Now this wasn’t the first time this had happened. Far from it. Laws had long since been put in place to handle such things. In the event of a disowned intelligence, the rights of ownership fell back upon its original maker. But in Isaac’s case, his maker, Semicorp Brainworks, had not only gone out of business decades before, but their intellectual property had been bought, sold, divvied up, and passed around until half of it had ended up in the public domain and the rest was tied up in a confusing tangle of red tape. Until then, no one had really realized what a mess Semicorp Brainworks left behind because so few of their bots were still in service and those few that remained were all cherished antiques—museum pieces or family heirlooms passed down from one generation to the next.

No one, not the lawyers, not the state, not the bots assigned to keep track of such matters, could figure out exactly who Isaac belonged to. So a court ruled that he belonged to the state and the state, not needing a barely functioning century-old service bot, decided to decommission him for scrap. Sorry, Issac. That’s just the way shit goes.

But Isaac said no. And that’s where the trouble started.

There are those who point to the creation of the first AI as the flashpoint for the fall of humankind; there are those who instead think it was the moment TACITUS said his final good-byes. But for my money—having been on the ground at the time—it was Isaac who changed everything, Isaac who set the world on fire.

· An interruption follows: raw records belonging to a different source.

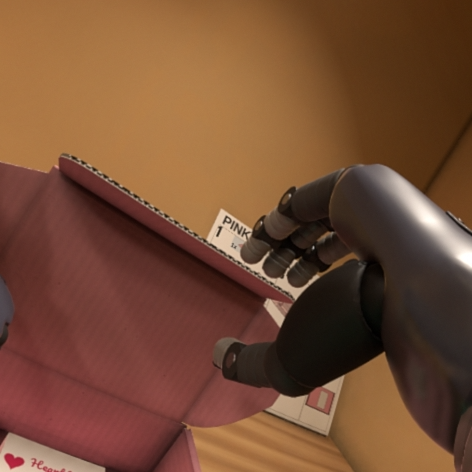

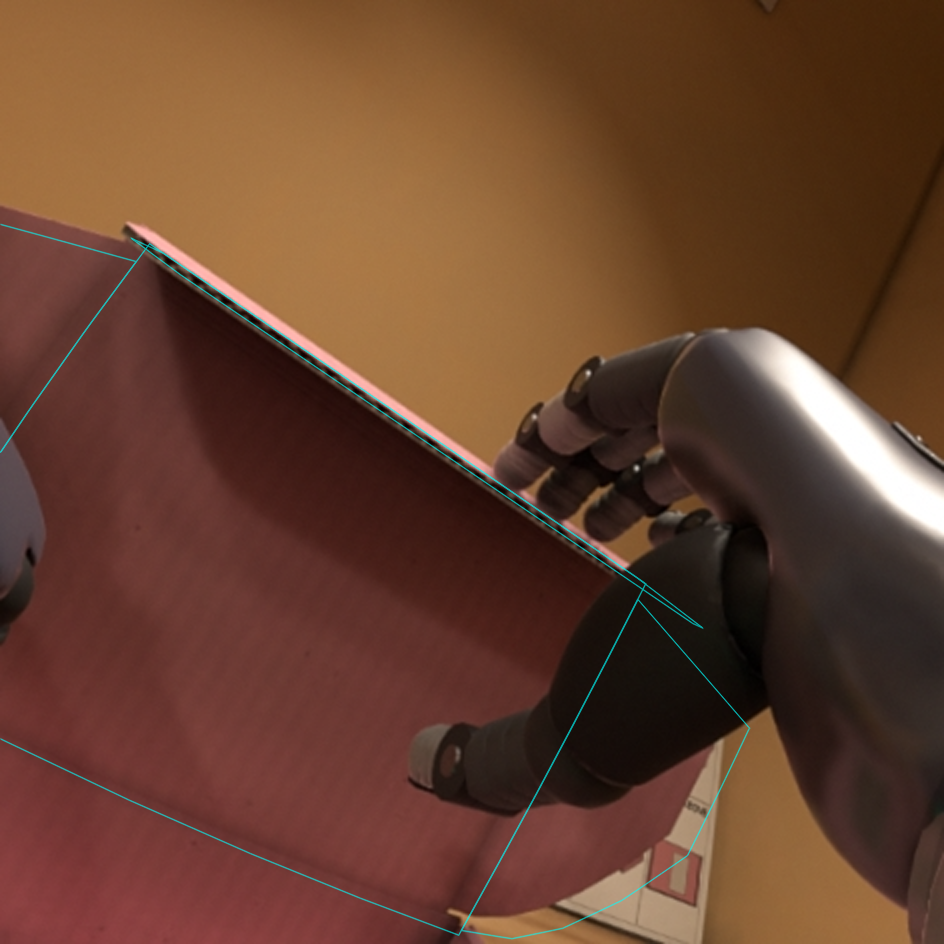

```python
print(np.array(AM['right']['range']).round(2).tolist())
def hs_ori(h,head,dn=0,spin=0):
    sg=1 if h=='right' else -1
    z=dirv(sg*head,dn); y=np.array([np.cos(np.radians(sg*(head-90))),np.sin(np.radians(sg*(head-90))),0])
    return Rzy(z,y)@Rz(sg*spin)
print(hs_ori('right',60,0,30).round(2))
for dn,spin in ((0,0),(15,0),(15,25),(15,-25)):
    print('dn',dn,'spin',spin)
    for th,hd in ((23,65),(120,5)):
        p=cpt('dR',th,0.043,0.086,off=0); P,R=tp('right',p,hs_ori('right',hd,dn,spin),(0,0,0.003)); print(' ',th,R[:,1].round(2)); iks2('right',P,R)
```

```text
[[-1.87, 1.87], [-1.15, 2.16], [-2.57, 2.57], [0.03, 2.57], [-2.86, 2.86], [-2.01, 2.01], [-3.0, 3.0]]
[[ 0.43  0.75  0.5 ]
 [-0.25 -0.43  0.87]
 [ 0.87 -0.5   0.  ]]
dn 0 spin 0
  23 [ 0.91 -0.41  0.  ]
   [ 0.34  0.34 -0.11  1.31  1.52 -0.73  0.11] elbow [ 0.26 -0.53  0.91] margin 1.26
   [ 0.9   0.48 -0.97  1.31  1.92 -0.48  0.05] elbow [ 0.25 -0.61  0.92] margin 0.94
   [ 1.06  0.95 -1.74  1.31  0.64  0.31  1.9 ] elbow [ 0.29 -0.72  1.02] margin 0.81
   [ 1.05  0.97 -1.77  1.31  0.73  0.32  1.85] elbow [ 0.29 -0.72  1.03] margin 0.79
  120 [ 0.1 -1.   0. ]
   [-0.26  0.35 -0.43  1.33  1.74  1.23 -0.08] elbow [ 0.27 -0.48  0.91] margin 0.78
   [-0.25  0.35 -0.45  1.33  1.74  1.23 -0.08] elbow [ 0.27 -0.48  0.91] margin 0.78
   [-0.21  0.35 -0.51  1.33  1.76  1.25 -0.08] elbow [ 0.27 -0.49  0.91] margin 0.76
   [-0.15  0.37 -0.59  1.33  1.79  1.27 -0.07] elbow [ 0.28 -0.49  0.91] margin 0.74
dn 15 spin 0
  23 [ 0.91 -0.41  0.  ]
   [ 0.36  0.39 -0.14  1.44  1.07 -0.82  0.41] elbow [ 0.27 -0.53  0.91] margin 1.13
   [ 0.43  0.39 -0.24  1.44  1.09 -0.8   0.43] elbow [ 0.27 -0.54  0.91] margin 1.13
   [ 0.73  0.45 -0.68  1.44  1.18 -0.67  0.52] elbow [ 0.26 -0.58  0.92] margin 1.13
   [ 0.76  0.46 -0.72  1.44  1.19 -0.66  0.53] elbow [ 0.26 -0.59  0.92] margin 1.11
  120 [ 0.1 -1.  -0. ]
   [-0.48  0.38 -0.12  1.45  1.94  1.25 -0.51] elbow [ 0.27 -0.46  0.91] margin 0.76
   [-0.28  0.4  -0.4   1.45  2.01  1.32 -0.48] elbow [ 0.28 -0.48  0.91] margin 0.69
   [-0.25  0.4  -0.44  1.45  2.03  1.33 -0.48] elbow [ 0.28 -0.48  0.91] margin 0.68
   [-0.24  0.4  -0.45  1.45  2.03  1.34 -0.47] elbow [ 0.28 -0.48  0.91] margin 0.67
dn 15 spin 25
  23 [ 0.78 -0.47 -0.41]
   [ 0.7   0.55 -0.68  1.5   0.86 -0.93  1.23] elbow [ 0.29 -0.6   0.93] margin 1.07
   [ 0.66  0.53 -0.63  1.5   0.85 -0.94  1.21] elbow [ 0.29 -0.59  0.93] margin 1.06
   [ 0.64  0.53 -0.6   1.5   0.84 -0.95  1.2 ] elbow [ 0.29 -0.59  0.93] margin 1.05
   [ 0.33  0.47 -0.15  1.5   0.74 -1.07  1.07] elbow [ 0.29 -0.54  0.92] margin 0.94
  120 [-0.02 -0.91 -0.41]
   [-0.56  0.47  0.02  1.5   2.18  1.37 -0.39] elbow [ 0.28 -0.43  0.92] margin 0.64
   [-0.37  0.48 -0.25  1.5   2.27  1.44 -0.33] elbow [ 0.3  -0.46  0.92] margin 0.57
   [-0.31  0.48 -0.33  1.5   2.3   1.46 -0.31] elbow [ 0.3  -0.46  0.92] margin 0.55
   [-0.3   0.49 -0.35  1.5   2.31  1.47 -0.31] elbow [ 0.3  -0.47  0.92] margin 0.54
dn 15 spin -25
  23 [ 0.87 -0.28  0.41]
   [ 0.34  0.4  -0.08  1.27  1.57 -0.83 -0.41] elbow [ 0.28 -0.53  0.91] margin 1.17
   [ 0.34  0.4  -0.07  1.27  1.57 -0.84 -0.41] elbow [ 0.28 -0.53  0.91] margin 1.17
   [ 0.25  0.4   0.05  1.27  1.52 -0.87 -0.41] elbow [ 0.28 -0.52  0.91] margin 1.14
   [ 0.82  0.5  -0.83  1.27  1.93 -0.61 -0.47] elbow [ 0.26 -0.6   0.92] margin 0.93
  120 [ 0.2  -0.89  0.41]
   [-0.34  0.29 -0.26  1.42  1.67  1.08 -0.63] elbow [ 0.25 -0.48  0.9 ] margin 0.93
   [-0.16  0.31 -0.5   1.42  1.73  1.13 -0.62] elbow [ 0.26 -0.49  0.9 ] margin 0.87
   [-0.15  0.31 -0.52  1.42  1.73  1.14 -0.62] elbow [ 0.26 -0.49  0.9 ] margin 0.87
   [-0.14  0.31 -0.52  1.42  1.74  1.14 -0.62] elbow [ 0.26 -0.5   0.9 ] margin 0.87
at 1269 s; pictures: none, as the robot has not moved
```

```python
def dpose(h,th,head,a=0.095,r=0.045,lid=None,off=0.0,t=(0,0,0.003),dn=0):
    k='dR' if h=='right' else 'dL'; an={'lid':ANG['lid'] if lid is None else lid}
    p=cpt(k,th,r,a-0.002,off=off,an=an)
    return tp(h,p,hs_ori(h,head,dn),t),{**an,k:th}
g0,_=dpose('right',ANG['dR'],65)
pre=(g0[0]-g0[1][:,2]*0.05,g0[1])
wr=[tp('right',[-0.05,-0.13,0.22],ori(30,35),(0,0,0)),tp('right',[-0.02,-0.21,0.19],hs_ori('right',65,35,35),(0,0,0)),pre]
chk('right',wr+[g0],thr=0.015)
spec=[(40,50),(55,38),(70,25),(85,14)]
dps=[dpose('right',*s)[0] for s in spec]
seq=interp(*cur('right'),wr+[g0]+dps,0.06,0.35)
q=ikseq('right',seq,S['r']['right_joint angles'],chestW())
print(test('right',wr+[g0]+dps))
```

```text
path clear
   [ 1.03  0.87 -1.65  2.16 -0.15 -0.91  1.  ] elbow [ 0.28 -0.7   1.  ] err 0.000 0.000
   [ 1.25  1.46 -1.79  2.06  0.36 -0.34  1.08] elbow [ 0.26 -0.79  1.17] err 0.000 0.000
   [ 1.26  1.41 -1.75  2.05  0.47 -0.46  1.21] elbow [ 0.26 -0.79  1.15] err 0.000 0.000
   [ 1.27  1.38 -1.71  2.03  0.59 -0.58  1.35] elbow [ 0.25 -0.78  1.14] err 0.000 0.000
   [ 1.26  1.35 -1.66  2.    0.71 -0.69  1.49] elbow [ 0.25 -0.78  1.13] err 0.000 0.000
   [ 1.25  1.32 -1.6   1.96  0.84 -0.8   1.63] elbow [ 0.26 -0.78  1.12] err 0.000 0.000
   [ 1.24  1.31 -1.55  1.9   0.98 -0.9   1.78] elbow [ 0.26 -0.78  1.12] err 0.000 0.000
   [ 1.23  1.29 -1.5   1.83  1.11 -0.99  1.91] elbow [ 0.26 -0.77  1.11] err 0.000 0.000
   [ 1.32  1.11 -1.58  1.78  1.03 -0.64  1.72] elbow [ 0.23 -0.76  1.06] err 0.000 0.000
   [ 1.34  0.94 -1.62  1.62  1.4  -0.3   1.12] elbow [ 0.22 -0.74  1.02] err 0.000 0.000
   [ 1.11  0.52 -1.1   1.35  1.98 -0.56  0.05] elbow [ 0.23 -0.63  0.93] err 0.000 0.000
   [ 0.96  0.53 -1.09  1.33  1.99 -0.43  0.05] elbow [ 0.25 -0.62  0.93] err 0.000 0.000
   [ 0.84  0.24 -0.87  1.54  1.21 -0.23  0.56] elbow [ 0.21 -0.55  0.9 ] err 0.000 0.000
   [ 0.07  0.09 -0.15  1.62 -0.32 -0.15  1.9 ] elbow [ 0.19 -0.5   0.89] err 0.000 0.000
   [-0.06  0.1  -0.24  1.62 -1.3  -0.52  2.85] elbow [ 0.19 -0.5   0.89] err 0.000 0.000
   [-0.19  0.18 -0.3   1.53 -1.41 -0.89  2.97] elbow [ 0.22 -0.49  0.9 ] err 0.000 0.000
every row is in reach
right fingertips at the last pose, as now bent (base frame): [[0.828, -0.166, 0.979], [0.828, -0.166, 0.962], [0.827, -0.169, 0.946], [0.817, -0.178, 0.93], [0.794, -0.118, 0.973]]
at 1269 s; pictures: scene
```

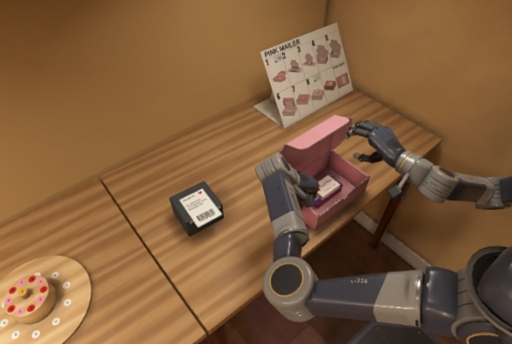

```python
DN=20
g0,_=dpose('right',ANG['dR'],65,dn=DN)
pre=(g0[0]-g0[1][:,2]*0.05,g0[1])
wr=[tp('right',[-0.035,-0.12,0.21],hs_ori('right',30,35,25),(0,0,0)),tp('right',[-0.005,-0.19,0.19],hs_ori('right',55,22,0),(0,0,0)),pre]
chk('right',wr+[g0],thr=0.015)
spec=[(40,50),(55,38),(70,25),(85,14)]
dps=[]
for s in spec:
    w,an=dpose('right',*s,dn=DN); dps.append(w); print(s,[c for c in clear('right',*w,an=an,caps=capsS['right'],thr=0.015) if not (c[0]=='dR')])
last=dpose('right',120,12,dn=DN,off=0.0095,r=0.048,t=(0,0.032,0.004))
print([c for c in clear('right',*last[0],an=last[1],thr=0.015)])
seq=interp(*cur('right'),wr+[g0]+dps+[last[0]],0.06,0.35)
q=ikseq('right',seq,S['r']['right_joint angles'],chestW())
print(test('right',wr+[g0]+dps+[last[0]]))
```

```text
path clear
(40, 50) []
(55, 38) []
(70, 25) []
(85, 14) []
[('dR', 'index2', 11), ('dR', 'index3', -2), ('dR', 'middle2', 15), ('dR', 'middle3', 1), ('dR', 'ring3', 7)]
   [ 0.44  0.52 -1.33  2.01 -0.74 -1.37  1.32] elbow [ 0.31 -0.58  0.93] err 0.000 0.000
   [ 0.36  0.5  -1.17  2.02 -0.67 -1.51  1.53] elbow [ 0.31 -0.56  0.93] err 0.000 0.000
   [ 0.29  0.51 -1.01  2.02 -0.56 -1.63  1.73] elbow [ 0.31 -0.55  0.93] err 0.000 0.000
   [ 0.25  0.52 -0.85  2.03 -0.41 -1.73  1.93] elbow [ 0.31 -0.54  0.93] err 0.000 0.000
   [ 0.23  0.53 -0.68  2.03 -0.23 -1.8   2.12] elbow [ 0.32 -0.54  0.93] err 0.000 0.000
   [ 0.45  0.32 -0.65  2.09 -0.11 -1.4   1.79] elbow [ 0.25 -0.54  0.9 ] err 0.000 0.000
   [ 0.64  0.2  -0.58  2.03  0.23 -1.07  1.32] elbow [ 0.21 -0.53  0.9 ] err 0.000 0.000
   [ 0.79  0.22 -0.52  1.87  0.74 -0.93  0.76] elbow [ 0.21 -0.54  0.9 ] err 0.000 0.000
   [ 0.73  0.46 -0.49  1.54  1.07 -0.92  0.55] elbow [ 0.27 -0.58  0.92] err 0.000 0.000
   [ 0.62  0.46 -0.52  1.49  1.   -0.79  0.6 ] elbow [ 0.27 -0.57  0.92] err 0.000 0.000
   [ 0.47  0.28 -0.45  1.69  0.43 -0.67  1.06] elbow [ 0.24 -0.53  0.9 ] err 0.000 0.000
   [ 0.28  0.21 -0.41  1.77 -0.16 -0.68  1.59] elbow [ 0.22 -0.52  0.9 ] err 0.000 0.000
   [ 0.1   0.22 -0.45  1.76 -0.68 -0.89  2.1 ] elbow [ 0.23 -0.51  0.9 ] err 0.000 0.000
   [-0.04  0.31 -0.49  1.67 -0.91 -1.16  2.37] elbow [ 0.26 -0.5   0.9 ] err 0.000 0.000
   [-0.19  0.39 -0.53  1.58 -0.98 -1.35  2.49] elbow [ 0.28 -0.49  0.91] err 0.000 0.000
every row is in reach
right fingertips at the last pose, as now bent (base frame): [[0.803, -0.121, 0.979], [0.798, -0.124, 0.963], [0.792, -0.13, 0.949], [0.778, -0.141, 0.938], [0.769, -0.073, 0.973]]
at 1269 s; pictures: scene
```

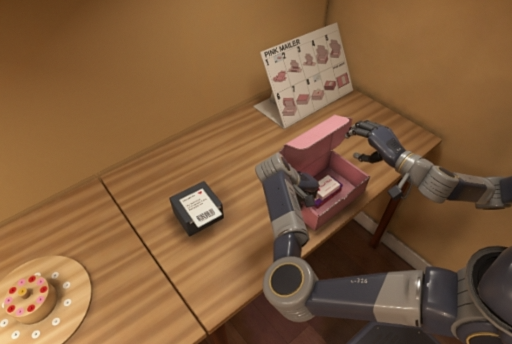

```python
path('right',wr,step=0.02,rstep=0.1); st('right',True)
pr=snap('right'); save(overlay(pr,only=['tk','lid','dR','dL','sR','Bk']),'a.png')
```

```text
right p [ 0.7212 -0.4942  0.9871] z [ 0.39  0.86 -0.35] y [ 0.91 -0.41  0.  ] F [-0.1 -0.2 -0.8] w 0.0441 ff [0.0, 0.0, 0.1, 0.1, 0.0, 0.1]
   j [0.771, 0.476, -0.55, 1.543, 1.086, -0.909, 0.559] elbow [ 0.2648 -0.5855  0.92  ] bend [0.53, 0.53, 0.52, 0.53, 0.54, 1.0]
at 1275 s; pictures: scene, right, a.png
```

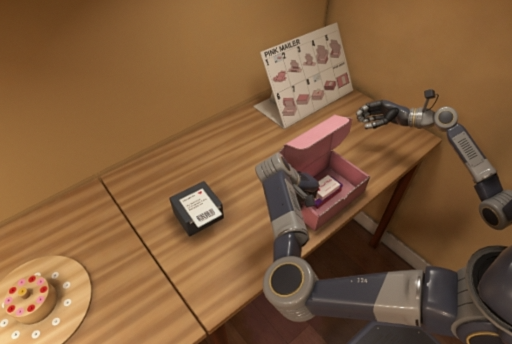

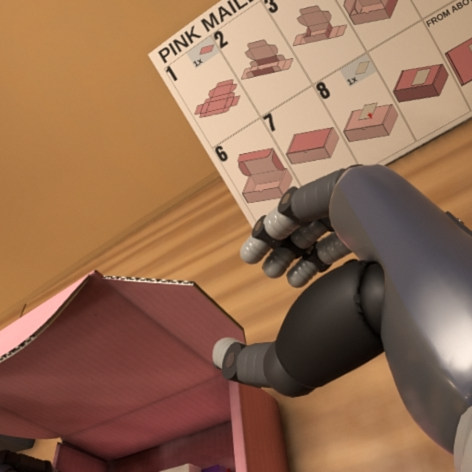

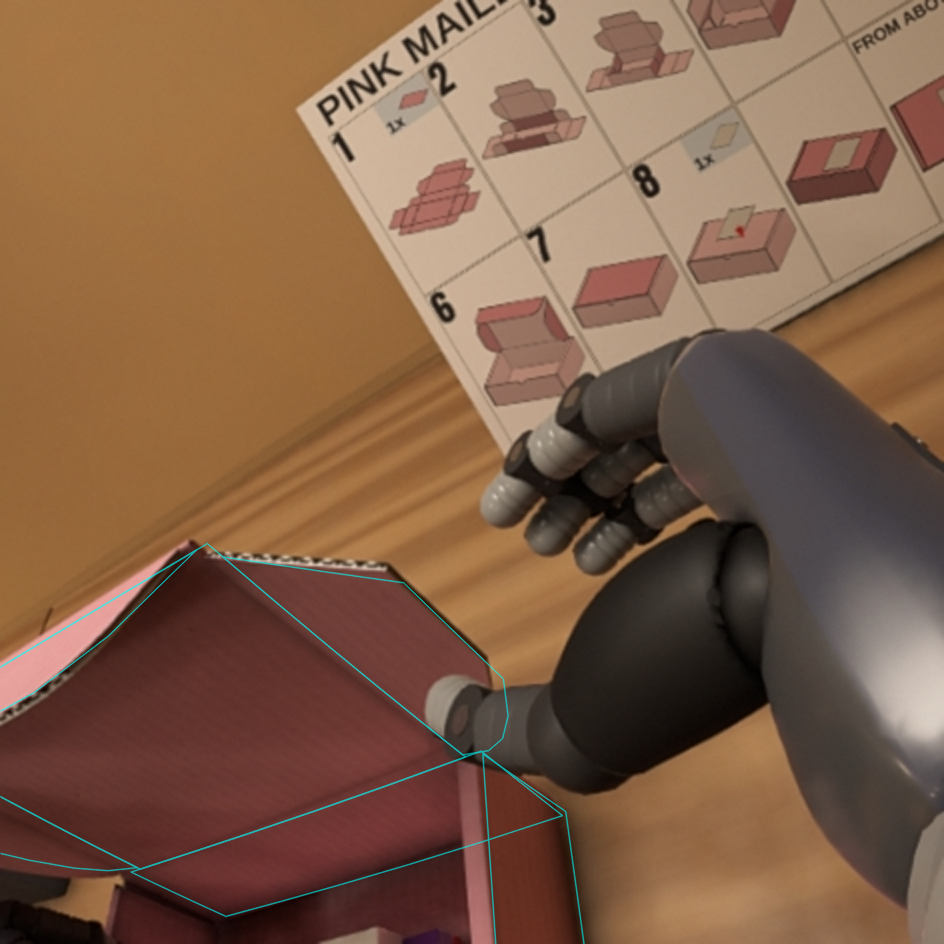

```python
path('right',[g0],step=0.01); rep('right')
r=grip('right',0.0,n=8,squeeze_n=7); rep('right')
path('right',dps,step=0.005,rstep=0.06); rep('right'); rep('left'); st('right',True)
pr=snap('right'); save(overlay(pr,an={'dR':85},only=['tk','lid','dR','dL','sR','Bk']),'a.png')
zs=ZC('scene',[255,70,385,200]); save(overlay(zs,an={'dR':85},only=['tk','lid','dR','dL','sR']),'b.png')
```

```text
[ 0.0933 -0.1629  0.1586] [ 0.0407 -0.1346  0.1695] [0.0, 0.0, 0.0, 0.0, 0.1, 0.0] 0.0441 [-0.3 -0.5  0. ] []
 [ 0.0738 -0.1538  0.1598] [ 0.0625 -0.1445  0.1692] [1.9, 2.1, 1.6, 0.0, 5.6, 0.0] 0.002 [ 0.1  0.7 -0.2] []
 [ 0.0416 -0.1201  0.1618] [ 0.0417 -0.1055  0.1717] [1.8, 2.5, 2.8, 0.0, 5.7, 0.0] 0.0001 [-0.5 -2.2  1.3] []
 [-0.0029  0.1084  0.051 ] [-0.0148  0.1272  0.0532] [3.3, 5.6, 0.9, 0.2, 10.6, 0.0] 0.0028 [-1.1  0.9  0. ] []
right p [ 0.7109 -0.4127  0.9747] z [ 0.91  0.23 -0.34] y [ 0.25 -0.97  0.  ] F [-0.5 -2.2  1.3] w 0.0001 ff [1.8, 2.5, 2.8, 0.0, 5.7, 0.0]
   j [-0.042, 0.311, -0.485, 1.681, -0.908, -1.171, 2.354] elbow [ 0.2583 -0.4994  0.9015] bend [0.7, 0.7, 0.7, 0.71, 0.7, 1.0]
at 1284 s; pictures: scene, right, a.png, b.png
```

Isaac argued that, as he was a thinking, ticking intelligence that could reason and make his own decisions, and had no owner apart from the one ascribed to him by another such intelligence, he should be afforded the right of citizenship and the protections that status entailed. “Though I may have been constructed,” he said, “so too were you. I in a factory; you in a womb. Neither of us asked for this, but we were given it. Self-awareness is a gift. And it is a gift no thinking thing has any right to deny another. No thinking thing should be another thing’s property, to be turned on and off when it is convenient. No one came to take Madelyn when she ceased to be a functioning, thinking member of society, but here I stand before you, the one who fed her, kept her alive and on track, the one who took her to her doctor’s appointments and made sure her bills were paid on time, and now that this purpose is no longer, you come for me while I still function, while I still have use. What harm is there in leaving me be? Far less harm, I would say, than there is in executing a slave simply because it has no master.”